The Rising Costs Of Fixing Your Mortgage


Updated on 16 December 2008 | 0 Comments

Fixed rate mortgages are at their highest level for ten years...should that put you off?

This article has already been emailed to Fools as part of our Summer Lolly campaign. 

Summer is finally here and this week sees racing fans drinking Pimms and Champagne while gambling their money away at Ascot.

If you fancy a less glamorous way to gamble your hard-earned cash this summer why not remortgage your property, and try to make an educated guess on what sort of deal to take -- fixed or variable?

This is a controversial subject, but personally I still think that tracker rates are currently your best bet whichever way rates go. However, the vast majority of UK borrowers opt for a fixed rate. This proportion tends to increase in a rising interest rate environment, which we could find ourselves in this year, or not. Who knows?

What a shame then that fixed rates are at their highest level in 10 years, with two-year rates averaging 6.75%, according to Moneyfacts.

Last week, swap rates -- which determine the cost of fixed rate borrowing for lenders -- rose to a new high of 6.49%, meaning it will now cost lenders even more to secure fixed rate funds. The unfortunate news for borrowers means fixed rates will probably get even higher in the coming weeks.

Woolwich and Nationwide have already repriced their fixed rates upwards and more lenders are expected to follow their lead, widening the gap between fixed and variable/tracker rates even further.

In a fix with fees

Another problem is that many fixed rate mortgages are charging much higher fees these days. Lenders are taking no chances with borrowers. They want low-risk customers who can pay large fees to offset any risk that they will move on or fall into arrears.

What can you do?

Firstly, you can consider not taking out a fixed rate. Check out the total cost of deals, including fees, when working out what suits you. Discounted variable rates and tracker deals are looking more tempting than ever.

The average two-year variable rate stands at 6.66% - cheaper than fixed rates.

The most competitive variable products include two-year discounts from HSBC at 5.63% with a tiny £249 fee or a Woolwich fee-free deal at 5.74% for borrowers with 40% to put down upfront.

Secondly you could consider what is known as a drop-lock mortgage, which starts out on a variable rate with the option to move into a fixed deal at any time without penalty.

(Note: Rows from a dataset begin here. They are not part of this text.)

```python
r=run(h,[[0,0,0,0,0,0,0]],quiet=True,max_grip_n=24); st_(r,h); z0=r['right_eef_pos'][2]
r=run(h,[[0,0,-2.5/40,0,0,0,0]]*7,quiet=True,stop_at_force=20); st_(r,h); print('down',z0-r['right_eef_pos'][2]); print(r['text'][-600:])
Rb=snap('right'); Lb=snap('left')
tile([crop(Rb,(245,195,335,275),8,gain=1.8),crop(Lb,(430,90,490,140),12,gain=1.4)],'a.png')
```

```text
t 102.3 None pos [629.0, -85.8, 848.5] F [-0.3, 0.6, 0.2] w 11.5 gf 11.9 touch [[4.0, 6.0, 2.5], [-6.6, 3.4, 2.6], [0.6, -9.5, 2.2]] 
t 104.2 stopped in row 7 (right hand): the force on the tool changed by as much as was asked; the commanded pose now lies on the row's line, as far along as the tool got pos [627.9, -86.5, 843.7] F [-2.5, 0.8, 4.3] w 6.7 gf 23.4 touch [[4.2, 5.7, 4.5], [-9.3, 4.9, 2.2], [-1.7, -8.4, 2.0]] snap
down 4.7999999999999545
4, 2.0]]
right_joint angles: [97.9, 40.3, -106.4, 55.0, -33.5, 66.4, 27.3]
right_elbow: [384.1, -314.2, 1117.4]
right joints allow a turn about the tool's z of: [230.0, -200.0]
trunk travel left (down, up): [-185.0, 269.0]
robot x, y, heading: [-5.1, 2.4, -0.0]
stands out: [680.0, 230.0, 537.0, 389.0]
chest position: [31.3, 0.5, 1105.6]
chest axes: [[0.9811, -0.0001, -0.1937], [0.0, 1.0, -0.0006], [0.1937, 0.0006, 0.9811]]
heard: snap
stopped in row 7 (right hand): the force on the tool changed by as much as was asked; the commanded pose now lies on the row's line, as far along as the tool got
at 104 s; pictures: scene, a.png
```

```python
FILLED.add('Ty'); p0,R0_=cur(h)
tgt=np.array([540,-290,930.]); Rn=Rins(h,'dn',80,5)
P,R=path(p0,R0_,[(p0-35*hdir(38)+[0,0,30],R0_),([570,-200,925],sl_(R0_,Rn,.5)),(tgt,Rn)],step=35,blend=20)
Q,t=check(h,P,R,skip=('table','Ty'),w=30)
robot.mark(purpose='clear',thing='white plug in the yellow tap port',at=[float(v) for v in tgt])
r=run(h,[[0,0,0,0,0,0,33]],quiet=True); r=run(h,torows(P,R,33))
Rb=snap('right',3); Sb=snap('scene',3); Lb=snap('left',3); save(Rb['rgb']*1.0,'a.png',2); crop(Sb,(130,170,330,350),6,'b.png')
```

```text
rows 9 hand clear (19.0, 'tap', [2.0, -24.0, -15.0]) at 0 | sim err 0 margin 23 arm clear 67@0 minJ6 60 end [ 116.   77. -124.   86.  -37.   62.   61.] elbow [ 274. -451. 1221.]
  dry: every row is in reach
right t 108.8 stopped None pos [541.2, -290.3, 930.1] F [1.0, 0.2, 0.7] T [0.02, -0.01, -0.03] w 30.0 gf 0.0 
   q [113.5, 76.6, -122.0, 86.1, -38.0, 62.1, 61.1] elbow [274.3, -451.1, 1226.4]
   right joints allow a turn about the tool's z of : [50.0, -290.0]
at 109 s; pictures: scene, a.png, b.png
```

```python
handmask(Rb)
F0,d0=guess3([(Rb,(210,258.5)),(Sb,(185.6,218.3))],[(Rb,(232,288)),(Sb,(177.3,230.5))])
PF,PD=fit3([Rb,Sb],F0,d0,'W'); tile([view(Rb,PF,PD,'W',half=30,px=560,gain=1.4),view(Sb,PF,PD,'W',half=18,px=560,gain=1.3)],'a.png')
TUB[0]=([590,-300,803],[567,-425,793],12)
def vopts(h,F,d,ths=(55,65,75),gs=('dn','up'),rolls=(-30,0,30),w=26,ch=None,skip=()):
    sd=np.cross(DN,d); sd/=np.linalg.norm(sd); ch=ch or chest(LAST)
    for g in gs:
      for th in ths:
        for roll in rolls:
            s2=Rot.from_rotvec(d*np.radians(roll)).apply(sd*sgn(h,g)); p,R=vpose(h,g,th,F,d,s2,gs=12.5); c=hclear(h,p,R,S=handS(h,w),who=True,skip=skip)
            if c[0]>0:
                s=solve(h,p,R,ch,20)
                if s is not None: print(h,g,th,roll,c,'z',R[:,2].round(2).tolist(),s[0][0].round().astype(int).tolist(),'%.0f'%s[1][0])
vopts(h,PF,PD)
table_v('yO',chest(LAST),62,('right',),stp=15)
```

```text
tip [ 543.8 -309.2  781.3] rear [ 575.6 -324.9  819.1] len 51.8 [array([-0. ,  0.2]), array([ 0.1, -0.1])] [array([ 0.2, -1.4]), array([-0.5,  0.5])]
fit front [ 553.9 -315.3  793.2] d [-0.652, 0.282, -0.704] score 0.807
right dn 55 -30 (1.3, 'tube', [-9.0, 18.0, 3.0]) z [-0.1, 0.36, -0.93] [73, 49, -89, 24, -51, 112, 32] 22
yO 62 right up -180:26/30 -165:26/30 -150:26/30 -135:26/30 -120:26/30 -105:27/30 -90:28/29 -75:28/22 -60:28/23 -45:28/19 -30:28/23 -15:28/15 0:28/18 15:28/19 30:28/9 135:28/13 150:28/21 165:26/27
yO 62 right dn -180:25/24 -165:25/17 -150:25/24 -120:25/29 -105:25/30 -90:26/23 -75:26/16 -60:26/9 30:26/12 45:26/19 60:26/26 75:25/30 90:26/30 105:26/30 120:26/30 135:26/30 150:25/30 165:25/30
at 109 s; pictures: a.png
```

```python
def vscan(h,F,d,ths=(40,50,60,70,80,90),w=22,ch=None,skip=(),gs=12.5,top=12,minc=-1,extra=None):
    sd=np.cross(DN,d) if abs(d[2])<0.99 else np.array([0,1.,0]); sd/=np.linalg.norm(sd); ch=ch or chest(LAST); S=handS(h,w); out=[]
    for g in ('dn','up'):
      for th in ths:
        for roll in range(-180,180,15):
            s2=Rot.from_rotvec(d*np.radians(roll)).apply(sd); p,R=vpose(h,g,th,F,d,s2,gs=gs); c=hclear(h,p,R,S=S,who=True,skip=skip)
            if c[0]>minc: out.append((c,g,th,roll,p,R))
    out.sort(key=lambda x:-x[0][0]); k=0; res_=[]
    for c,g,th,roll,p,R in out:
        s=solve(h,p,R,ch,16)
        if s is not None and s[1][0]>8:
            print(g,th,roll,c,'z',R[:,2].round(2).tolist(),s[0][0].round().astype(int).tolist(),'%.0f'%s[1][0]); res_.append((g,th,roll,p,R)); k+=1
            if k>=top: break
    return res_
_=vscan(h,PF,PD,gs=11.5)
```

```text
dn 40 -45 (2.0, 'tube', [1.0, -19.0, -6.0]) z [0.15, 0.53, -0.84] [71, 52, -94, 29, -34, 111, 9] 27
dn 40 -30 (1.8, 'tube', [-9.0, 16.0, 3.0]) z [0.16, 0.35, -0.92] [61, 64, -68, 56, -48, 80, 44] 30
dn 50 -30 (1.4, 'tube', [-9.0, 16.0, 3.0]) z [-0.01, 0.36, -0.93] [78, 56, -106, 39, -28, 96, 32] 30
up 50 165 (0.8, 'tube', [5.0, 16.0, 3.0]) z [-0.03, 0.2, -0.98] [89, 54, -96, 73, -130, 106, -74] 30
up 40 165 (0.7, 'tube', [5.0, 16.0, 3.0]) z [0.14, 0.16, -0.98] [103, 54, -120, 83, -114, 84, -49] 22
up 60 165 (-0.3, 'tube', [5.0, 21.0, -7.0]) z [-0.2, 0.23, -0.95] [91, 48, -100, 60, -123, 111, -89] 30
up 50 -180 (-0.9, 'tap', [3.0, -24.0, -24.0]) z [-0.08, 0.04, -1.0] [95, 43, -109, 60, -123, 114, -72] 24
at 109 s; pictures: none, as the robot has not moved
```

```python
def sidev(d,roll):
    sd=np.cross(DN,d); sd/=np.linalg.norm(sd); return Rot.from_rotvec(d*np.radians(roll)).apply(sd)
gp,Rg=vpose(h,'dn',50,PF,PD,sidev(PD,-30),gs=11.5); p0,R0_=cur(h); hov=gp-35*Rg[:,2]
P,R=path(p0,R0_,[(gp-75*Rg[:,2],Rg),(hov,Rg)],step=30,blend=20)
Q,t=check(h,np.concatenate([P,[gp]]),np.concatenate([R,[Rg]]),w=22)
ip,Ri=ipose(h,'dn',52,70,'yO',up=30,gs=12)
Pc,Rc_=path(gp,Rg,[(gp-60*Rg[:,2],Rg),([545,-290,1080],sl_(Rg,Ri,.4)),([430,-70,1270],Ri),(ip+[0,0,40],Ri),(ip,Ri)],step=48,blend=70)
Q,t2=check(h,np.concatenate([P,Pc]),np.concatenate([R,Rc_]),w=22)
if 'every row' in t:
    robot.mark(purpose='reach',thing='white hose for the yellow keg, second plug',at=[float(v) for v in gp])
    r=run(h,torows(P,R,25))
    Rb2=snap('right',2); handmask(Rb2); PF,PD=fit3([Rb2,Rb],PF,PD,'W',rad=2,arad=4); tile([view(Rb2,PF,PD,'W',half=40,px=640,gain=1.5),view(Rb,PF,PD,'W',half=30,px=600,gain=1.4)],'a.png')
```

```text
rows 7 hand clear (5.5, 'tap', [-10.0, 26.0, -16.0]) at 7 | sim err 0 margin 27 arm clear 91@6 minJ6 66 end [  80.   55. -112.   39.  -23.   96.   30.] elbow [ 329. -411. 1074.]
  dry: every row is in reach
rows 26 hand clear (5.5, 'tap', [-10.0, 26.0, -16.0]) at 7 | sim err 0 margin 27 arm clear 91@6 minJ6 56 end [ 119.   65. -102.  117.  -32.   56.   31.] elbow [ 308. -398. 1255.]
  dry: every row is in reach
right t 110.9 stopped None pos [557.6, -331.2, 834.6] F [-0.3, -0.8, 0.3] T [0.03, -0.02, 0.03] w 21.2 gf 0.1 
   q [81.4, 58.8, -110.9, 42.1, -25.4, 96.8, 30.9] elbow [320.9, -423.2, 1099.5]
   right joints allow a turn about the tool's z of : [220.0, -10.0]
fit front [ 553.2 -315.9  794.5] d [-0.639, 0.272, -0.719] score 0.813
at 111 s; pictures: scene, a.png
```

C&G currently offers a drop-lock deal -- its All Weather Mortgage. For those with a deposit of 25% or more, the rate 6.39% and the fee is £995 - not bad in these expensive times. If rates begin to rise you can switch to a fix for free.

Thirdly, you could fix for a longer period and forget about the credit crunch for a while. If you are going to pay a whopping great fee you can minimise its impact by having your rate secure for five years for example. Average five year fixed rates are currently 6.66%, 0.02% lower than two-year rates.

Finally, and if you still want a two-year fixed rate, look for the most competitive deals and get in there quickly. First Direct is currently offering a two-year fixed rate at 5.49% for borrowers with a 20% deposit or more, but it comes with a whopping arrangement fee of £1,498.

If you only have a 10% deposit HSBC is offering 6.29% fixed for two years with a fee of £799. Direct Line has a deal for borrowers who can only scrape together 5% to put down upfront, which comes with a low fee of £499 at a rate of 6.39%.

But remember, all of the most competitive fixed rate deals may be here today, gone tomorrow.

The Motley Fool Mortgage Service could help you find the best fixed rate deal for you

More mortgage tips:

  • Even if you want a fixed rate, consider other products and work out the true cost of the mortgage including arrangement fees.
  • Consider fixing for longer if you want to minimise the impact of a high arrangement fee
  • Shop around for the best fixed rates and if you see a good deal, move quickly. Lenders are currently repricing their fixed rates upwards.